Polls better be right in May day for Brexit II

Editorial | 20 Apr 2017

Early poll findings show British Prime Minister Theresa May's Conservative Party would win a total of 382 seats to give her a stunning majority in parliament, and a major boost for her Brexit plan.

This is the best-case scenario the new "Iron Lady" could hope for.

But the question is: will this scenario be too perfect to be realistic, although it should be mathematically a safe bet for May, since all polls before and after the election statement showed the Conservatives had been leading the Labour Party - the Tories' main competitor - by single to double-digit margins.

However, as we've all learned the hard way, opinion polls can often be wrong.

Prior to Britain's 2015 general election, pollsters predicted no party would win a parliamentary majority. But the Conservatives pulled it off.

Then, ahead of the 2016 Brexit referendum, May's predecessor, David Cameron, was optimistic that common sense would prevail and that the British would vote to remain in the European Union.

The optimism was based on polls. Instead, the referendum result stunned everybody in the "Remain" camp - ringing down the curtain on Cameron's political career.

Lastly, during the US presidential election, most polls had hailed Democratic Party candidate Hillary Clinton as the obvious voters' choice. Quite to the contrary, her Republican Party opponent Donald Trump's victory left many people in shock.

So will pollsters be wrong again with their prediction of a landslide win for May? It's difficult to tell nowadays until votes are cast on June 8, the date she picked for the snap election.

Politically speaking, the Labour Party is too weak to stage a serious challenge, as Jeremy Corbyn's left-wing leadership has caused deep cracks in the main opposition. Therefore, May is safe, so it's argued.

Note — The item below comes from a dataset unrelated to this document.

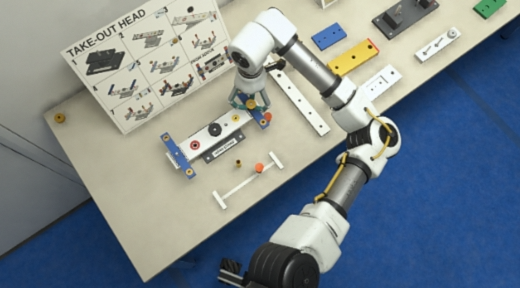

But like erratic opinion polls, will political common sense prevail to maintain the status quo?

May had better keep her fingers crossed, since the snap election won't be an ordinary exercise. Since her announcement, the vote has been branded as the second Brexit referendum, in fact tagged with the "Brexit II" nickname on social media.

If it's regarded as "Brexit II," May's future could be precarious, since a large number of Brits remain opposed to leaving the EU a year on.

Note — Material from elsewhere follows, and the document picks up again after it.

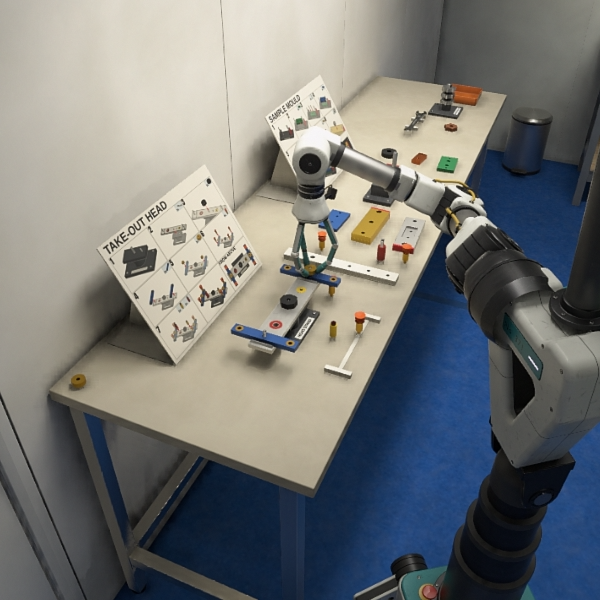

An estimated 43 percent of Britons are still opposed, compared to 44 percent who support dissolving the union. What's the pollsters' margin of error, you might well ask?

The prime minister may have foreseen this, and thus selected a date that falls right in the middle of the school examination period.

It's a Thursday, and most young people aged 18 to their early 20s - the age group most opposed to the Brexit idea - will be busy dealing with their A-Level and university exams when the votes are cast.

This may be ironic but is born out of political necessity.

While the Conservatives required a large turnout of young folks to vote for "Remain" in 2016, it would be in the Tories' interest to keep them away from the polling stations this time.